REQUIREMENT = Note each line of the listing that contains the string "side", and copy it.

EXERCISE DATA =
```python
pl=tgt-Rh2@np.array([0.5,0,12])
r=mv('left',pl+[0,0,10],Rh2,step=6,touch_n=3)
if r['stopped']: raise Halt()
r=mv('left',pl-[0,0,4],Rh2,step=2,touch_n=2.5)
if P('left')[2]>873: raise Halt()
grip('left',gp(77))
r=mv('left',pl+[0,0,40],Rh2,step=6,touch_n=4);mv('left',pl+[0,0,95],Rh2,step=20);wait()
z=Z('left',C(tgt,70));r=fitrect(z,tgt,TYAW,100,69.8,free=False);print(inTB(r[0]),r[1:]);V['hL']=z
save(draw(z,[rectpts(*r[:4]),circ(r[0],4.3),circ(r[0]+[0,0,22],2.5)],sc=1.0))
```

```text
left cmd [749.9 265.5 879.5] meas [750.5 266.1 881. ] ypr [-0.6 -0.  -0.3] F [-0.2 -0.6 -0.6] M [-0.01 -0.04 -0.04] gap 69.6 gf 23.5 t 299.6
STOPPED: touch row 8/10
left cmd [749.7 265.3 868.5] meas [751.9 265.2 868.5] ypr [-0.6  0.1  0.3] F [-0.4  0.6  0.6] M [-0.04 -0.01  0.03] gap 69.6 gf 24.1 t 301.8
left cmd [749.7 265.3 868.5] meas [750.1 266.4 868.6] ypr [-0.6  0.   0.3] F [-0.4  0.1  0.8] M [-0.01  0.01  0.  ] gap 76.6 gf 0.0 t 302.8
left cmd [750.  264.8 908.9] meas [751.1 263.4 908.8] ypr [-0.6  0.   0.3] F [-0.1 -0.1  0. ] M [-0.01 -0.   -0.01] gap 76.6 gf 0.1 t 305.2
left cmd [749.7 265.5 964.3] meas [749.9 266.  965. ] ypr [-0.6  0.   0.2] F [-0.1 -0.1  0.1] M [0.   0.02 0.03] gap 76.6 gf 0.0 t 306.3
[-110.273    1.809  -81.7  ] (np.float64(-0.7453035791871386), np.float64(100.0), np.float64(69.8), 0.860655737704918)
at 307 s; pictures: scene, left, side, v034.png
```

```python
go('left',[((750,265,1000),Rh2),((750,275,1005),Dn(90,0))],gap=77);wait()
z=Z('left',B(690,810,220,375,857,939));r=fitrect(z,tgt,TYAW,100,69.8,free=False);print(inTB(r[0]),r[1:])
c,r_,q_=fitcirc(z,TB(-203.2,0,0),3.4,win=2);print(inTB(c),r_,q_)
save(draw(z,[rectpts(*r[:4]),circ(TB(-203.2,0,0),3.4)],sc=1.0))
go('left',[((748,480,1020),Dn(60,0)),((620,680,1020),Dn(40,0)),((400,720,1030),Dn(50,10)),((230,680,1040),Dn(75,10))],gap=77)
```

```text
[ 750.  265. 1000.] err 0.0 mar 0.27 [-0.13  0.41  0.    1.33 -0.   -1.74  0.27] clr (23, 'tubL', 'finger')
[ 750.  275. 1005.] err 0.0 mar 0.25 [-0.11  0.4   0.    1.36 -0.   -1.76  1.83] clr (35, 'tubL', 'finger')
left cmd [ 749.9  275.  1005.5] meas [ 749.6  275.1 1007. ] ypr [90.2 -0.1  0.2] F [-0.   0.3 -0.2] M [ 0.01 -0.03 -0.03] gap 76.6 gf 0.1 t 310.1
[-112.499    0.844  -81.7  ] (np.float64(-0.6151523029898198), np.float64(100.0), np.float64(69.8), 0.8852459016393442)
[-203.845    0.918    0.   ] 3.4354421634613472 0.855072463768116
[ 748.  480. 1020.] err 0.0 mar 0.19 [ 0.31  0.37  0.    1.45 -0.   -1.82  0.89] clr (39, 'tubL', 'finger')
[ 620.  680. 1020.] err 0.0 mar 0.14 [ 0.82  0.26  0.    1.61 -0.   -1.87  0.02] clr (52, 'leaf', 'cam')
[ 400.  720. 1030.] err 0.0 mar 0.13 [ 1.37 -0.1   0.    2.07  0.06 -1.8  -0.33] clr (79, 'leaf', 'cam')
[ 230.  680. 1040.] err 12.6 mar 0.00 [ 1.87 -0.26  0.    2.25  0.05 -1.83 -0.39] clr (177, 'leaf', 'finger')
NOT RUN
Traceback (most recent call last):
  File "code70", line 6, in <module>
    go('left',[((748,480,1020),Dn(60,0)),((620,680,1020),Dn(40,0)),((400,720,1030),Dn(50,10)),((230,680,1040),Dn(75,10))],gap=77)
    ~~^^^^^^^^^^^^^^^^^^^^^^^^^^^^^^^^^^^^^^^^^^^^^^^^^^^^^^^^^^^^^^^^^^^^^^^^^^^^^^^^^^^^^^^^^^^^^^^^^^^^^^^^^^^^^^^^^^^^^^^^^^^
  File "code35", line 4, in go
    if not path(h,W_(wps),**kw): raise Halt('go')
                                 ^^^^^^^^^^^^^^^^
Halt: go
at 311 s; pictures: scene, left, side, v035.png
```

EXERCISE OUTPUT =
at 307 s; pictures: scene, left, side, v034.png
at 311 s; pictures: scene, left, side, v035.png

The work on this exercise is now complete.